Posted: Sun Apr 14, 2013 11:34 am
by BigEd
Very nice!

Re: PIC Modules for Emulation

Posted: Mon Apr 15, 2013 10:31 am
by BigEd
Hi Andrew - this is a 5V tolerant part, I think? That's handy. My a5602 project (inspired by cjb's stm6502[1]) runs on a cheap ARM SoC board, which has many 5V tolerant I/Os, but is rather bulky.

It might be interesting to run your benchmark - it looks like it's this one: http://mdfs.net/Docs/Comp/BBCBasic/BenchMrks2 - is that so?

Cheers
Ed

[1] viewtopic.php?f=8&t=2177

Re: PIC Modules for Emulation

Posted: Mon Apr 15, 2013 10:41 am
by BitWise
BigEd wrote:
Hi Andrew - this is a 5V tolerant part, I think?

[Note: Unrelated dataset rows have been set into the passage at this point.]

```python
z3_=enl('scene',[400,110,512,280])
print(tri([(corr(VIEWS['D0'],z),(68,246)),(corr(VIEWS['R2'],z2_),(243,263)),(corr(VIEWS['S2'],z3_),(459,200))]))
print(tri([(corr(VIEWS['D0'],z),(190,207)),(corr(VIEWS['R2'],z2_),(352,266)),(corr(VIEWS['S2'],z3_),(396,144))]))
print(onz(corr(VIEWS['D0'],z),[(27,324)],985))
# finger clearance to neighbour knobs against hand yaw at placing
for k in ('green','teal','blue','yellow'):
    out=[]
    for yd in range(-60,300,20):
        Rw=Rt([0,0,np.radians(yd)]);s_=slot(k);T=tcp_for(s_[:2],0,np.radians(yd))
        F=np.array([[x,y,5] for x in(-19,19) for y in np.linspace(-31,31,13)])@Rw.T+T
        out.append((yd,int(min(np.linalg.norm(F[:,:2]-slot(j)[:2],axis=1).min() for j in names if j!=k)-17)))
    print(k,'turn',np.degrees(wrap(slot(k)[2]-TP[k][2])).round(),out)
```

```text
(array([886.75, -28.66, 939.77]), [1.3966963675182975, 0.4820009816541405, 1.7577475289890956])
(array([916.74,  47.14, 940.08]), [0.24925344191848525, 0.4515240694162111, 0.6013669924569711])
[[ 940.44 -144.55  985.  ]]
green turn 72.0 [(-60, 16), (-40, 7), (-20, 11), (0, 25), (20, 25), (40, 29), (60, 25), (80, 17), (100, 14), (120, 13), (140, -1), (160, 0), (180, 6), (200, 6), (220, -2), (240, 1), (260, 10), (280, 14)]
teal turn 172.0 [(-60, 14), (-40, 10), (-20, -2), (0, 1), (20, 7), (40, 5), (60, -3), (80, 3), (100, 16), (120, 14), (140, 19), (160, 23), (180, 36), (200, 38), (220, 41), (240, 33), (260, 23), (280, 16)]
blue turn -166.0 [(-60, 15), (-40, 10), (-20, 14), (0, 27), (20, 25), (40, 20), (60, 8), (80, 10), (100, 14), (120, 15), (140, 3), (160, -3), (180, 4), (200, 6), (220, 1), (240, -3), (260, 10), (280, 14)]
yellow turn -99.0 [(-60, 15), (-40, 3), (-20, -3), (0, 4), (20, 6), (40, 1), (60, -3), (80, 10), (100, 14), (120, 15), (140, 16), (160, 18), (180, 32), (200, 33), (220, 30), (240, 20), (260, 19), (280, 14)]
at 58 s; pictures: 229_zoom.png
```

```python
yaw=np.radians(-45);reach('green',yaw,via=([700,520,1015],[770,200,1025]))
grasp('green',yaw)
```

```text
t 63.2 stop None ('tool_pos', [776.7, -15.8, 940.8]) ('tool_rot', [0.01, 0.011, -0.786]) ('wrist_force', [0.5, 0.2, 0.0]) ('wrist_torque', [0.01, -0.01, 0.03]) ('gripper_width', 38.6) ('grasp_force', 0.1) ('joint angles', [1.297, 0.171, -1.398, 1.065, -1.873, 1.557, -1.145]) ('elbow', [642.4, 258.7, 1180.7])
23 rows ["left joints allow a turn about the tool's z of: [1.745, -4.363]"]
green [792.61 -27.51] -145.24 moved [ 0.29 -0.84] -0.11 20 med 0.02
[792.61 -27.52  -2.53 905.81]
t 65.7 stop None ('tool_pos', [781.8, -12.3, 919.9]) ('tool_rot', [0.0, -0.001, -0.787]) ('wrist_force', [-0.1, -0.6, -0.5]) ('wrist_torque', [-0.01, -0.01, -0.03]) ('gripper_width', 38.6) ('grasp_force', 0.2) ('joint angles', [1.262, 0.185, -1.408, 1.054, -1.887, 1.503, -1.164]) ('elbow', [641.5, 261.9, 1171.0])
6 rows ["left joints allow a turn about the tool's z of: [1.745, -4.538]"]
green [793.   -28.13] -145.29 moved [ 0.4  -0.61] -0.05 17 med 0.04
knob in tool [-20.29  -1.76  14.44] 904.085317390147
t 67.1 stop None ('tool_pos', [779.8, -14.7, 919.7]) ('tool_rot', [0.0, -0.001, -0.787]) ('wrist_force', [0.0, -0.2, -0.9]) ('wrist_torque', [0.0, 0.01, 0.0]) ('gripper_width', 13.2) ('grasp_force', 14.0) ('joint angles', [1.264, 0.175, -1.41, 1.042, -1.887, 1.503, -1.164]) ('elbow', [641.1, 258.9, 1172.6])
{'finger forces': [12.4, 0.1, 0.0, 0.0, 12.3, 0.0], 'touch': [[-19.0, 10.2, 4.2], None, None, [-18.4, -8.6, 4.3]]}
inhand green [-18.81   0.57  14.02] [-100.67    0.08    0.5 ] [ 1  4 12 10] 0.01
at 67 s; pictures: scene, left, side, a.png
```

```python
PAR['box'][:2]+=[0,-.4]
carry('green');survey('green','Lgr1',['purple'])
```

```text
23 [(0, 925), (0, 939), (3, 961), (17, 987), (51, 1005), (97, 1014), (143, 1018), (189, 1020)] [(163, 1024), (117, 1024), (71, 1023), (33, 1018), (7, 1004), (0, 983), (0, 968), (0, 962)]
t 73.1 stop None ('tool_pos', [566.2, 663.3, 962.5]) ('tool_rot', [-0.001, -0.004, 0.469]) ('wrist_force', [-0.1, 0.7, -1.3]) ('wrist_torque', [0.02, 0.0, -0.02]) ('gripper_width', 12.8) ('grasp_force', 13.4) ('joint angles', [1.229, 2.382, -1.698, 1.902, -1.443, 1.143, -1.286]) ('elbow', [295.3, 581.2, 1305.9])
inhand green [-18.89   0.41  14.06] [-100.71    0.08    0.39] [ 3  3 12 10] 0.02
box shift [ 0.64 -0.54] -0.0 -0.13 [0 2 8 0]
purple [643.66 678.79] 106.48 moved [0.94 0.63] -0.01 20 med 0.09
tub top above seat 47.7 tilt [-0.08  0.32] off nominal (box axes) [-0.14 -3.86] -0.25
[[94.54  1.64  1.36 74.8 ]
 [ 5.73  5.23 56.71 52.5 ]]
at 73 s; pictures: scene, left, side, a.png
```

That's handy. My a5602 project (inspired by cjb's stm6502[1]) runs on a cheap ARM SoC board, which has many 5V tolerant I/Os, but is rather bulky.

It might be interesting to run your benchmark - it looks like it's this one: http://mdfs.net/Docs/Comp/BBCBasic/BenchMrks2 - is that so?

Cheers
Ed

[1] viewtopic.php?f=8&t=2177
Its a 3V3 device but some of the I/Os are 5V tolerant. How many do you need?

Yes thats the bench mark I'm using. I can't do the recursive part with 8K of RAM but I think the device may be able to support 16K of emulation memory - There is a discrepency between the data sheet (16K) and the memory I can see in the debugger (18K). I need to change a couple of macros and rebuild to test it out.

And I think I might try a little overclocking as well - See how far I can push it.

Re: PIC Modules for Emulation

Posted: Mon Apr 22, 2013 8:42 pm
by BitWise
I've made all the code available as a SourceForge project

https://sourceforge.net/projects/em-65c02/

Re: PIC Modules for Emulation

Posted: Mon Apr 22, 2013 9:28 pm
by BigEd
That's great, thanks!

Re: PIC Modules for Emulation

Posted: Fri Jul 05, 2013 9:14 pm
by BitWise
A short video showing my VT220 shield and 65C02 emulation working together to run a simple BBC BASIC program.

https://plus.google.com/u/0/11755257763 ... cbhb7P7w6a

Re: PIC Modules for Emulation

Posted: Sat Jul 06, 2013 3:57 pm
by BitWise
I've increased the RAM available to the emulation to 15K on the same device (wrapped at the 16K boundary). The area above the 15K ($3C00-$3FFF) is shared with the CPU stack.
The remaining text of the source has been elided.